System's Twilight #early #Mac #IF #puzzle #game #zarf

System’s Twilight was a pretty fundamental game for me, like all the Apple II+ games, because it was a guy writing a Mac game. I always wanted to know how to do that. I left behind a whole bunch of Apple II diskettes with, it turns out in retrospect, attempts at writing IF games.

I played System’s Twilight and I remember something the author said, or wrote. That he was pretty proud of having come up with puzzles, but very proud of having invented a few new kinds of puzzles. And, I’ve seen a few of the puzzle types that were new in System’s Twilight pop up as mini games in PS3/4 “adventure-action” games, over and over again. They don’t even know where the “idea” they just had for the mini game came from.

Well, it was a really great Mac game. Kind of back when it was a Macintosh. Fool’s Errand, sure, but – answering it with I Have Whole Knew Ideas? Wow, that’s a mind. I am drawn to this mind, and what it is imagining, and I wish, I wish, I wish I wish, I could write a Macintosh program game. I don’t know how to do that. I started at the same time, with the Apple II+, in 1981. I just can’t get it. I am going to figure it out, some day.

Anyway. Too personal. What I want to say is, who else on here, played System’s Twilight, and just thought it was a great game?

And can we not #spoilers the ending, even though the game is really old? In this thread?

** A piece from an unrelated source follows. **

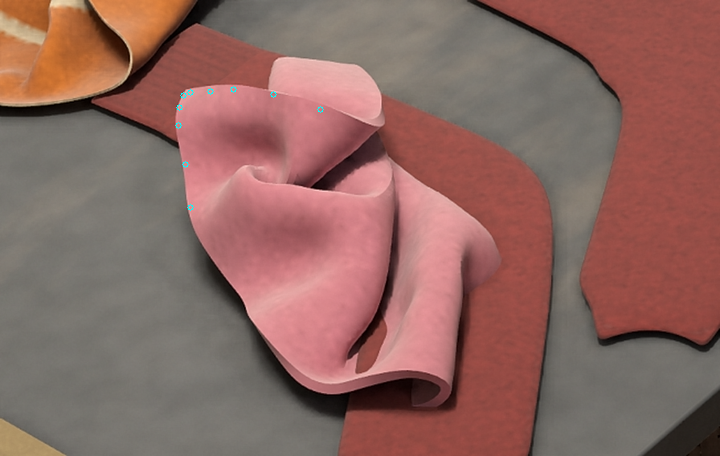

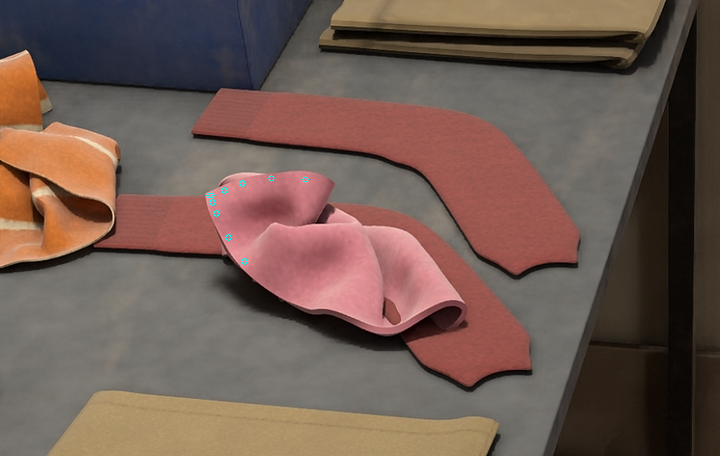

I am still trying to think about, in Swift, reverse-engineering Fool’s Errand, where you type letters and they appear like in Wheel of Fortune, in big white blocks, and you can redo and untype and if you type the right thing, BING! The reward happens. I am still trying to figure out, how to get any type of Mac OS do that. I sort of can do that, as of March 2022.

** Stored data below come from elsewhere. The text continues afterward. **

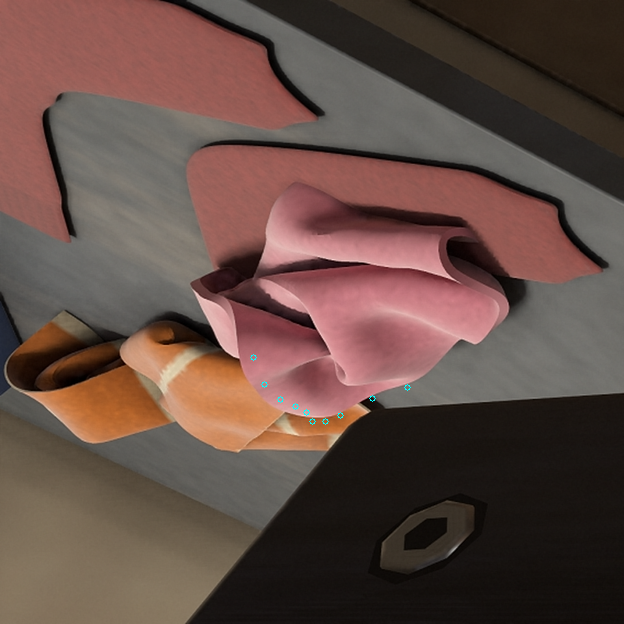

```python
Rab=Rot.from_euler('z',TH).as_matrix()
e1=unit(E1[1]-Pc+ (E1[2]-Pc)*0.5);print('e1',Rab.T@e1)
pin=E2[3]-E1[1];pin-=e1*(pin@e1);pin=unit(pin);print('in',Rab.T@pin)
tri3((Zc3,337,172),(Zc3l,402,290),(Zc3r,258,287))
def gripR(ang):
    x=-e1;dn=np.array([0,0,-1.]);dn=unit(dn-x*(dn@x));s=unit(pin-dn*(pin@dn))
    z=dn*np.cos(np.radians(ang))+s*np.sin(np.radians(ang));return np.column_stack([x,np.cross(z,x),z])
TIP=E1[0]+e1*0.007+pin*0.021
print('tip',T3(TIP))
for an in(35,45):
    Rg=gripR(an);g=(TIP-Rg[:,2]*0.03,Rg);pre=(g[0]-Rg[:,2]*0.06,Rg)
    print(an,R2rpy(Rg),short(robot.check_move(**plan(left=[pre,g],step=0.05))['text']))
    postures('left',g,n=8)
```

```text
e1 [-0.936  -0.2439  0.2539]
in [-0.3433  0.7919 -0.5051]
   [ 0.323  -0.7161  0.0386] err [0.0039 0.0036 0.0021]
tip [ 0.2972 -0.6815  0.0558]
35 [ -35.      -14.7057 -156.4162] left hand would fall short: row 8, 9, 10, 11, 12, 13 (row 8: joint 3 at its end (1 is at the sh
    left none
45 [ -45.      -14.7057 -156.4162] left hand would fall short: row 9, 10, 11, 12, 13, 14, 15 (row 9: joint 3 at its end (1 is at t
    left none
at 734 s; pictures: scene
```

System’s Twilight – Zarf did that starting with the same hardware at about the same age as me? I still am in awe of that. Before he got tired of my new act, he was unsure why I kept talking about him like he was doing something I still thought was magic that I couldn’t figure out how to do.

I’ve almost got it, starting from scratch just from IF.

Rob

1 Like

“Whole Knew” - [sic.]

1 Like

(Not sure what you’re doing with the hash tags there – this forum doesn’t recognize 'em…)

In retrospect, my puzzle ideas were less original than I imagined. Some good new variations on familiar puzzles, is what I’d say now.

The answer to “how I did it” is straightforward:

Reference manuals, reference manuals, reference manuals. Also the copy of Codewarrior (a C compiler) implied by that manual on the right.

I have no idea why I keep all of these. They’ve all been thoroughly useless since MacOS X came around.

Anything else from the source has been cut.